The database is filled two ways: a standalone, API-free Python scraper that introspects functions and extracts ~50 use-case tags per library with KeyBERT/YAKE (no LLM calls), and a FastAPI ingestion endpoint behind the dashboard that lands manual submissions in the identical shape. The frontend is React 19, TypeScript, Vite, and Tailwind, deployed on GitHub Pages with the API on Render. Sentry is wired through every stage as spans, and we took it one step further: a Sentry issue webhook automatically runs plan_task on the error context, turning a production error directly into the library and docs context an agent would need to fix it.

Challenges we ran into

The hardest design problem was making a probabilistic cache that can never be wrong. Bloom filters have false positives and Count-Min Sketches overcount by nature, so we had to architect the system so that all of that imprecision is sandboxed to performance and can never leak a wrong-version answer.

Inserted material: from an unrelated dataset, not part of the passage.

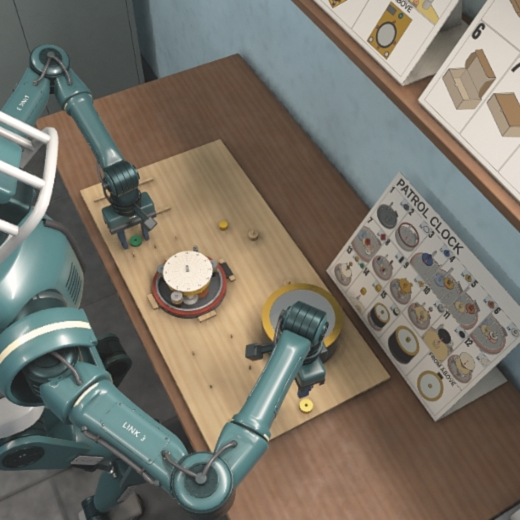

We landed on a load-bearing invariant: a cached chunk is only ever served if its similarity clears a threshold and its library and version match exactly, so cache corruption can affect speed but never correctness.

We also hit a wall with Supabase: the cosine-search RPC helpers weren't installed in our project, so we couldn't run vector search server-side. We worked around it by fetching embedding columns and computing cosine similarity client-side in numpy, memoizing per-table so repeated queries don't re-pull thousands of rows. Getting arbitrary DDL to run through the service-role key also forced us to route everything through a single custom exec_sql RPC.

Coordinating two AI agents building different halves of the system in parallel meant a single naming or schema mismatch could silently break integration, so we front-loaded a shared contract that both sides built against, and kept the whole system degrading gracefully so a Redis or Anthropic outage slows things down instead of taking them down.

Accomplishments that we're proud of

The semantic W-TinyLFU cache is genuinely novel: taking a high-performance caching algorithm built for exact keys and making it work on fuzzy, natural-language queries, on top of Redis probabilistic data structures, with a correctness guarantee. We're proud that every external dependency has an explicit fallback, so the system stays correct and available even when pieces fail. And we shipped a complete loop: an MCP server, a populated knowledge base, a contribution dashboard, and a Sentry remediation webhook that turns errors back into actionable context. Not just a demo, but something that actually closes the gap between an agent's confidence and the truth.

What we learned

We learned a lot about the discipline of correctness-by-construction, that the right way to use probabilistic structures is to design the system so their imprecision can only ever touch the dimension you don't care about. We got hands-on with the internals of W-TinyLFU and why frequency-aware, scan-resistant admission matters, and with the practical realities of pgvector and PostgREST when the convenient path isn't available. And we saw firsthand that task decomposition before retrieval, breaking a vague prompt into independently-resolvable pieces, generalizes far better than one big retrieval over a fuzzy request.

What's next for LOCKSTEP

The immediate next step is breadth: scaling the scraped corpus well past the seed set, with deeper function-level coverage for npm, Rust, and Go to match what we get from Python introspection. Beyond that, we want to lean into the contribution side, making LOCKSTEP a distribution channel where library authors publish their own version-tagged docs and see how often agents actually pull them, turning accurate, LLM-ready documentation into something maintainers are motivated to ship. Longer term: real-time lockfile watching so docs re-pin automatically as you upgrade, broader ecosystem coverage, and tighter native integrations with more coding agents.